June 18, 20269 min readGridX Connect Team

Your upload "worked" — but the fitment came back rejected.

You ran a File Exchange or bulk template upload, the report said the listing processed, and then you saw it: error 21917122, "Compatibilities not valid." The item itself may even be live — but the fitment rows you spent hours building got silently dropped. No compatibility table, no Year/Make/Model filter, no "fits your vehicle" badge. From a buyer's side, the part now looks like it fits nothing.

This is one of the more confusing errors eBay returns, because it is a row-level rejection wrapped inside what looks like a successful upload. The listing record is fine. The problem is that one or more of your compatibility (fitment) lines did not match an entry in eBay's vehicle catalog, so eBay refused them rather than guess. The fix is almost never "try again" — it is correcting the specific values eBay could not resolve.

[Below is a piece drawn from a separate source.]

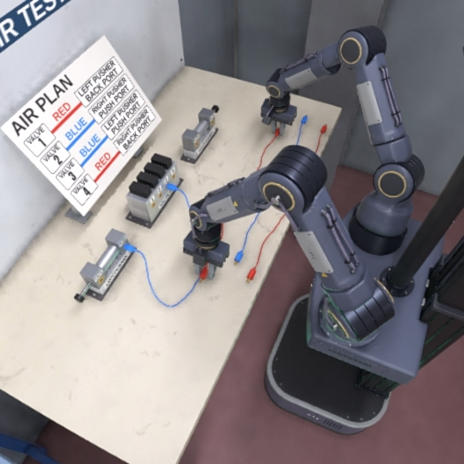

Below is what 21917122 actually means, the concrete reasons it fires, and a row-by-row way to clear it. If you want the deeper background on why eBay drops fitment without telling you, our companion guide on why eBay parts listings get no views covers how missing fitment quietly pulls a listing out of search.

Quick read

21917122 is not a formatting error in the classic sense — your CSV is parsing fine. It is a catalog-match error. eBay received your fitment rows, tried to map each one to a known vehicle in its system, and rejected the ones it could not match.

What "Compatibilities not valid" actually means.

eBay does not store your fitment as free text. Every compatibility row you submit has to resolve to a real vehicle record in eBay's catalog — its Master Vehicle List for the site you are listing on. When a row cannot be matched, eBay returns 21917122 and discards that row instead of publishing fitment it cannot verify.

Two ideas explain almost every instance of this error: exact-match resolution and action metadata. Understand those two and the error stops being mysterious.

Exact-match resolution

eBay's catalog is a controlled vocabulary. A 2014 Honda Accord EX-L is a specific record with specific Year, Make, Model, Trim, and Engine values. If your row says "Honda Accord 2014 EX L 3.5" but eBay's record reads "Honda / Accord / 2014 / EX-L / 3.5L V6," the values do not resolve and the row is rejected. eBay generally will not fuzzy-match "Chevy" to "Chevrolet," "F150" to "F-150," or "2.0 Turbo" to a fuller engine descriptor — it expects the catalog's own tokens.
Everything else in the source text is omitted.